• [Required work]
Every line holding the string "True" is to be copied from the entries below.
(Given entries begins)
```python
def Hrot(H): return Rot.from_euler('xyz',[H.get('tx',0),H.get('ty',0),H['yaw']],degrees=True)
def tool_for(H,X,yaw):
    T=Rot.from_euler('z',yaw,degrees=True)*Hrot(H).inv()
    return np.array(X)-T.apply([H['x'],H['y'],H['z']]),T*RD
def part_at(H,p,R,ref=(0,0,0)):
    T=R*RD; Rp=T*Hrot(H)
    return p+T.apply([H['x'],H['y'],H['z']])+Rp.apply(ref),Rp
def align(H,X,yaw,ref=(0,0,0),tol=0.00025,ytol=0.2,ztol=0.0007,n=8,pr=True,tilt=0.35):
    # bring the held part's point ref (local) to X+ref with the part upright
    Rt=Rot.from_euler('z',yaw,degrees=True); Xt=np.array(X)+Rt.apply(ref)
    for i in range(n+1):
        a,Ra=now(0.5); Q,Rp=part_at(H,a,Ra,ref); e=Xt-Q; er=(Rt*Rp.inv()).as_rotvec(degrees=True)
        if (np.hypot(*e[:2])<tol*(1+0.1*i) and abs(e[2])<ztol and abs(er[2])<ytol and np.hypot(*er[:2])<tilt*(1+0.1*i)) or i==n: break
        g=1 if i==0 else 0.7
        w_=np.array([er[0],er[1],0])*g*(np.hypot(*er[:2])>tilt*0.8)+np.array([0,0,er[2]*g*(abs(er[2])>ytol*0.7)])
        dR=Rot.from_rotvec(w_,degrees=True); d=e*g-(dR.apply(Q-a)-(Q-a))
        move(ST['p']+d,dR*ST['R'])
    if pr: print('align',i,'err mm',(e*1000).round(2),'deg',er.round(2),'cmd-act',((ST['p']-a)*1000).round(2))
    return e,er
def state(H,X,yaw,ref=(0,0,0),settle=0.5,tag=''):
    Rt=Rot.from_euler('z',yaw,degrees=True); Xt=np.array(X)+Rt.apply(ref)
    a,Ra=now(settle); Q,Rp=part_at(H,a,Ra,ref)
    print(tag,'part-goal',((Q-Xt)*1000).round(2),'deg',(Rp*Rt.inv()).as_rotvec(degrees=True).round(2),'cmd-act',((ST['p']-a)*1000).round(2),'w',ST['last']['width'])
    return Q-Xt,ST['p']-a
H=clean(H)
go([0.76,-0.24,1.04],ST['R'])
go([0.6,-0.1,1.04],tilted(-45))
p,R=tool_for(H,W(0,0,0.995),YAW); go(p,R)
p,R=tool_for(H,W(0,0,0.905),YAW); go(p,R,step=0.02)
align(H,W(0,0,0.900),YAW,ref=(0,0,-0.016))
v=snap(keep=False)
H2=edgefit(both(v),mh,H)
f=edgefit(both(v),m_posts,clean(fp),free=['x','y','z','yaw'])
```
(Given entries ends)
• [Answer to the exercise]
def Hrot(H): return Rot.from_euler('xyz',[H.get('tx',0),H.get('ty',0),H['yaw']],degrees=True)
    T=Rot.from_euler('z',yaw,degrees=True)*Hrot(H).inv()
def align(H,X,yaw,ref=(0,0,0),tol=0.00025,ytol=0.2,ztol=0.0007,n=8,pr=True,tilt=0.35):
    Rt=Rot.from_euler('z',yaw,degrees=True); Xt=np.array(X)+Rt.apply(ref)
        a,Ra=now(0.5); Q,Rp=part_at(H,a,Ra,ref); e=Xt-Q; er=(Rt*Rp.inv()).as_rotvec(degrees=True)
        dR=Rot.from_rotvec(w_,degrees=True); d=e*g-(dR.apply(Q-a)-(Q-a))
    Rt=Rot.from_euler('z',yaw,degrees=True); Xt=np.array(X)+Rt.apply(ref)
    print(tag,'part-goal',((Q-Xt)*1000).round(2),'deg',(Rp*Rt.inv()).as_rotvec(degrees=True).round(2),'cmd-act',((ST['p']-a)*1000).round(2),'w',ST['last']['width'])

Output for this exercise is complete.